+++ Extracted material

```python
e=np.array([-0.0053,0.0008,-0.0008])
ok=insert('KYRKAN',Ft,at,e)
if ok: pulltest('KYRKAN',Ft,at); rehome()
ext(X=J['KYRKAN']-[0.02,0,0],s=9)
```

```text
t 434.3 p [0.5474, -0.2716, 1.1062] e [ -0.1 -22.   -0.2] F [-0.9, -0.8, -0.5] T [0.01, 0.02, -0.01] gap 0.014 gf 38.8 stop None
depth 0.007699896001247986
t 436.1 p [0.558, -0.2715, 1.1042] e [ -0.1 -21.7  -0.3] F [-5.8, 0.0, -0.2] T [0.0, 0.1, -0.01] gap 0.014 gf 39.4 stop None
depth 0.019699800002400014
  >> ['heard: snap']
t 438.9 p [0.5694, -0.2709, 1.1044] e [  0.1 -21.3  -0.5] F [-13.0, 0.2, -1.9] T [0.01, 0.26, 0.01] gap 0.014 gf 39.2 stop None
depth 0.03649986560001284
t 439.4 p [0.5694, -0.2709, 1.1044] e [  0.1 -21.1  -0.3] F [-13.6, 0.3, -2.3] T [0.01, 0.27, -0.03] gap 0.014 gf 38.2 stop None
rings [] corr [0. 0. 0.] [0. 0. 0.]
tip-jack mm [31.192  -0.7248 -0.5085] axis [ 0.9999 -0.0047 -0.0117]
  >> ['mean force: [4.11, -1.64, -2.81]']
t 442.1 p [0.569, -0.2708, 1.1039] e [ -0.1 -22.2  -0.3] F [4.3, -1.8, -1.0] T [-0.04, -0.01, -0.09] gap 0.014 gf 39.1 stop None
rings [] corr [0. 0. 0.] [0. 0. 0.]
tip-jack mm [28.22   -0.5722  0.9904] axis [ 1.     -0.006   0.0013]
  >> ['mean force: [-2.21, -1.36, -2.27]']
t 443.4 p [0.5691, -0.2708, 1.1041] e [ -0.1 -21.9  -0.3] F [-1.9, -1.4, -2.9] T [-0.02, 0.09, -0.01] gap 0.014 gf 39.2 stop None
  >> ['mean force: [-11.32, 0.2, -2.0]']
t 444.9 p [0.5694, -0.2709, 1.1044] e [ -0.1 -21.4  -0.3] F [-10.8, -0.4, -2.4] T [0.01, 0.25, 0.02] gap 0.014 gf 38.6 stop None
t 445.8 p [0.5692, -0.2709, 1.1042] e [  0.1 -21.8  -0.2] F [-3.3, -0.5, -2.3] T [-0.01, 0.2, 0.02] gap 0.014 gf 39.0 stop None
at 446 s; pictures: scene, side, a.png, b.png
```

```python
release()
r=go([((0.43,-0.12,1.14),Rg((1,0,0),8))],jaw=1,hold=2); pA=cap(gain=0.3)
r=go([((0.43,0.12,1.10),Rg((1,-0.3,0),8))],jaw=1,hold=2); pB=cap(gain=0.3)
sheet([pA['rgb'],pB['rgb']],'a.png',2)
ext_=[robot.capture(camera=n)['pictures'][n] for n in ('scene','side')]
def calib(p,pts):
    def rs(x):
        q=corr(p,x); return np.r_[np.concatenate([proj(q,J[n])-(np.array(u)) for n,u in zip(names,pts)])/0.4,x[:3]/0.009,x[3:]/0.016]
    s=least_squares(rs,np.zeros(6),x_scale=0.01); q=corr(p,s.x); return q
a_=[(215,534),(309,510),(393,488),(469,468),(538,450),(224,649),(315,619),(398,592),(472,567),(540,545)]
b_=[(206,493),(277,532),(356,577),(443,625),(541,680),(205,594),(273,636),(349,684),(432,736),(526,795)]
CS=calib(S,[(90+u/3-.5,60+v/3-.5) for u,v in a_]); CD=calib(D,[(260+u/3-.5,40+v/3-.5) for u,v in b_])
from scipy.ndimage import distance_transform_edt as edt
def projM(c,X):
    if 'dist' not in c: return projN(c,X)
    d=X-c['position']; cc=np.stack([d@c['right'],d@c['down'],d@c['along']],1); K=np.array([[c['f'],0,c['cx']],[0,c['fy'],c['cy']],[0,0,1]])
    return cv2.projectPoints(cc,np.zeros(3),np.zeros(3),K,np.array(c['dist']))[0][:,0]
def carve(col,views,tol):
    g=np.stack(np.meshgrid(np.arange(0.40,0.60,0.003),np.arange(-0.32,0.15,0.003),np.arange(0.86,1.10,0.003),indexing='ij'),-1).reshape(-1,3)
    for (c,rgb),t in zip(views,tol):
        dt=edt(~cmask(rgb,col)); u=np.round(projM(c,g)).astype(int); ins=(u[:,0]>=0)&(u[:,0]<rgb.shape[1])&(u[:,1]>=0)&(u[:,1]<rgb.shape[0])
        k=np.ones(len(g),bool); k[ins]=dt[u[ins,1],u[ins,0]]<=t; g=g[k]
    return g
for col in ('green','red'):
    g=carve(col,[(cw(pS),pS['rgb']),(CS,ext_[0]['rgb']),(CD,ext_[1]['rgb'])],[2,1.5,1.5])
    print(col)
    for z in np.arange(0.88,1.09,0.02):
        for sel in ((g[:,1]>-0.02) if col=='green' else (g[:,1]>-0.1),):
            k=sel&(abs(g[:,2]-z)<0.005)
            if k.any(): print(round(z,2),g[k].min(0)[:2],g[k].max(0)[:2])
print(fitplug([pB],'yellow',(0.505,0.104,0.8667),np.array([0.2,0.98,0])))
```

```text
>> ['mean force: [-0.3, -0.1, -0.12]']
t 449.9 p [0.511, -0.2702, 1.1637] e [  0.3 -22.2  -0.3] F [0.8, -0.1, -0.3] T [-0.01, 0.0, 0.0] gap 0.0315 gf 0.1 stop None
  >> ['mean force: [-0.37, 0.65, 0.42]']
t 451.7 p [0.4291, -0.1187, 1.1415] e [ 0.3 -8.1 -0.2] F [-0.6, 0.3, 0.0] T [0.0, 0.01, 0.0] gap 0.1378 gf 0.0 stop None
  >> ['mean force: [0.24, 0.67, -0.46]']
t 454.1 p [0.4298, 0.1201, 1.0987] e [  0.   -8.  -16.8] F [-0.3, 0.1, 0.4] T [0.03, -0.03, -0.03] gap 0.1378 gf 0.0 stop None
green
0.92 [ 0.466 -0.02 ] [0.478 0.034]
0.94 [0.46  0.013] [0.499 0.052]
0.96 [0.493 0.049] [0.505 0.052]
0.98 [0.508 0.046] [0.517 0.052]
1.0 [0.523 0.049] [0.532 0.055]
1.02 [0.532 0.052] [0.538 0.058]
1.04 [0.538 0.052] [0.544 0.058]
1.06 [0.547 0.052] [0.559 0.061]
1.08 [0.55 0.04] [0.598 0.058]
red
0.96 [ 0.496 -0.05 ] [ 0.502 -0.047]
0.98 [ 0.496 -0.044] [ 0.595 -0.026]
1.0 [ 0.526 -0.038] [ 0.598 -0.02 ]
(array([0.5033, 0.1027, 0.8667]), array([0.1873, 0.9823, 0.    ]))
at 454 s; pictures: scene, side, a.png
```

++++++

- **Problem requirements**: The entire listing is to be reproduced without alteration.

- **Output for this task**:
```python
e=np.array([-0.0053,0.0008,-0.0008])
ok=insert('KYRKAN',Ft,at,e)
if ok: pulltest('KYRKAN',Ft,at); rehome()
ext(X=J['KYRKAN']-[0.02,0,0],s=9)
```

```text
t 434.3 p [0.5474, -0.2716, 1.1062] e [ -0.1 -22.   -0.2] F [-0.9, -0.8, -0.5] T [0.01, 0.02, -0.01] gap 0.014 gf 38.8 stop None
depth 0.007699896001247986
t 436.1 p [0.558, -0.2715, 1.1042] e [ -0.1 -21.7  -0.3] F [-5.8, 0.0, -0.2] T [0.0, 0.1, -0.01] gap 0.014 gf 39.4 stop None
depth 0.019699800002400014
  >> ['heard: snap']
t 438.9 p [0.5694, -0.2709, 1.1044] e [  0.1 -21.3  -0.5] F [-13.0, 0.2, -1.9] T [0.01, 0.26, 0.01] gap 0.014 gf 39.2 stop None
depth 0.03649986560001284
t 439.4 p [0.5694, -0.2709, 1.1044] e [  0.1 -21.1  -0.3] F [-13.6, 0.3, -2.3] T [0.01, 0.27, -0.03] gap 0.014 gf 38.2 stop None
rings [] corr [0. 0. 0.] [0. 0. 0.]
tip-jack mm [31.192  -0.7248 -0.5085] axis [ 0.9999 -0.0047 -0.0117]
  >> ['mean force: [4.11, -1.64, -2.81]']
t 442.1 p [0.569, -0.2708, 1.1039] e [ -0.1 -22.2  -0.3] F [4.3, -1.8, -1.0] T [-0.04, -0.01, -0.09] gap 0.014 gf 39.1 stop None
rings [] corr [0. 0. 0.] [0. 0. 0.]
tip-jack mm [28.22   -0.5722  0.9904] axis [ 1.     -0.006   0.0013]
  >> ['mean force: [-2.21, -1.36, -2.27]']
t 443.4 p [0.5691, -0.2708, 1.1041] e [ -0.1 -21.9  -0.3] F [-1.9, -1.4, -2.9] T [-0.02, 0.09, -0.01] gap 0.014 gf 39.2 stop None
  >> ['mean force: [-11.32, 0.2, -2.0]']
t 444.9 p [0.5694, -0.2709, 1.1044] e [ -0.1 -21.4  -0.3] F [-10.8, -0.4, -2.4] T [0.01, 0.25, 0.02] gap 0.014 gf 38.6 stop None
t 445.8 p [0.5692, -0.2709, 1.1042] e [  0.1 -21.8  -0.2] F [-3.3, -0.5, -2.3] T [-0.01, 0.2, 0.02] gap 0.014 gf 39.0 stop None
at 446 s; pictures: scene, side, a.png, b.png
```

```python
release()
r=go([((0.43,-0.12,1.14),Rg((1,0,0),8))],jaw=1,hold=2); pA=cap(gain=0.3)
r=go([((0.43,0.12,1.10),Rg((1,-0.3,0),8))],jaw=1,hold=2); pB=cap(gain=0.3)
sheet([pA['rgb'],pB['rgb']],'a.png',2)
ext_=[robot.capture(camera=n)['pictures'][n] for n in ('scene','side')]
def calib(p,pts):
    def rs(x):
        q=corr(p,x); return np.r_[np.concatenate([proj(q,J[n])-(np.array(u)) for n,u in zip(names,pts)])/0.4,x[:3]/0.009,x[3:]/0.016]
    s=least_squares(rs,np.zeros(6),x_scale=0.01); q=corr(p,s.x); return q
a_=[(215,534),(309,510),(393,488),(469,468),(538,450),(224,649),(315,619),(398,592),(472,567),(540,545)]
b_=[(206,493),(277,532),(356,577),(443,625),(541,680),(205,594),(273,636),(349,684),(432,736),(526,795)]
CS=calib(S,[(90+u/3-.5,60+v/3-.5) for u,v in a_]); CD=calib(D,[(260+u/3-.5,40+v/3-.5) for u,v in b_])
from scipy.ndimage import distance_transform_edt as edt
def projM(c,X):
    if 'dist' not in c: return projN(c,X)
    d=X-c['position']; cc=np.stack([d@c['right'],d@c['down'],d@c['along']],1); K=np.array([[c['f'],0,c['cx']],[0,c['fy'],c['cy']],[0,0,1]])
    return cv2.projectPoints(cc,np.zeros(3),np.zeros(3),K,np.array(c['dist']))[0][:,0]
def carve(col,views,tol):
    g=np.stack(np.meshgrid(np.arange(0.40,0.60,0.003),np.arange(-0.32,0.15,0.003),np.arange(0.86,1.10,0.003),indexing='ij'),-1).reshape(-1,3)
    for (c,rgb),t in zip(views,tol):
        dt=edt(~cmask(rgb,col)); u=np.round(projM(c,g)).astype(int); ins=(u[:,0]>=0)&(u[:,0]<rgb.shape[1])&(u[:,1]>=0)&(u[:,1]<rgb.shape[0])
        k=np.ones(len(g),bool); k[ins]=dt[u[ins,1],u[ins,0]]<=t; g=g[k]
    return g
for col in ('green','red'):
    g=carve(col,[(cw(pS),pS['rgb']),(CS,ext_[0]['rgb']),(CD,ext_[1]['rgb'])],[2,1.5,1.5])
    print(col)
    for z in np.arange(0.88,1.09,0.02):
        for sel in ((g[:,1]>-0.02) if col=='green' else (g[:,1]>-0.1),):
            k=sel&(abs(g[:,2]-z)<0.005)
            if k.any(): print(round(z,2),g[k].min(0)[:2],g[k].max(0)[:2])
print(fitplug([pB],'yellow',(0.505,0.104,0.8667),np.array([0.2,0.98,0])))
```

```text
>> ['mean force: [-0.3, -0.1, -0.12]']
t 449.9 p [0.511, -0.2702, 1.1637] e [  0.3 -22.2  -0.3] F [0.8, -0.1, -0.3] T [-0.01, 0.0, 0.0] gap 0.0315 gf 0.1 stop None
  >> ['mean force: [-0.37, 0.65, 0.42]']
t 451.7 p [0.4291, -0.1187, 1.1415] e [ 0.3 -8.1 -0.2] F [-0.6, 0.3, 0.0] T [0.0, 0.01, 0.0] gap 0.1378 gf 0.0 stop None
  >> ['mean force: [0.24, 0.67, -0.46]']
t 454.1 p [0.4298, 0.1201, 1.0987] e [  0.   -8.  -16.8] F [-0.3, 0.1, 0.4] T [0.03, -0.03, -0.03] gap 0.1378 gf 0.0 stop None
green
0.92 [ 0.466 -0.02 ] [0.478 0.034]
0.94 [0.46  0.013] [0.499 0.052]
0.96 [0.493 0.049] [0.505 0.052]
0.98 [0.508 0.046] [0.517 0.052]
1.0 [0.523 0.049] [0.532 0.055]
1.02 [0.532 0.052] [0.538 0.058]
1.04 [0.538 0.052] [0.544 0.058]
1.06 [0.547 0.052] [0.559 0.061]
1.08 [0.55 0.04] [0.598 0.058]
red
0.96 [ 0.496 -0.05 ] [ 0.502 -0.047]
0.98 [ 0.496 -0.044] [ 0.595 -0.026]
1.0 [ 0.526 -0.038] [ 0.598 -0.02 ]
(array([0.5033, 0.1027, 0.8667]), array([0.1873, 0.9823, 0.    ]))
at 454 s; pictures: scene, side, a.png
```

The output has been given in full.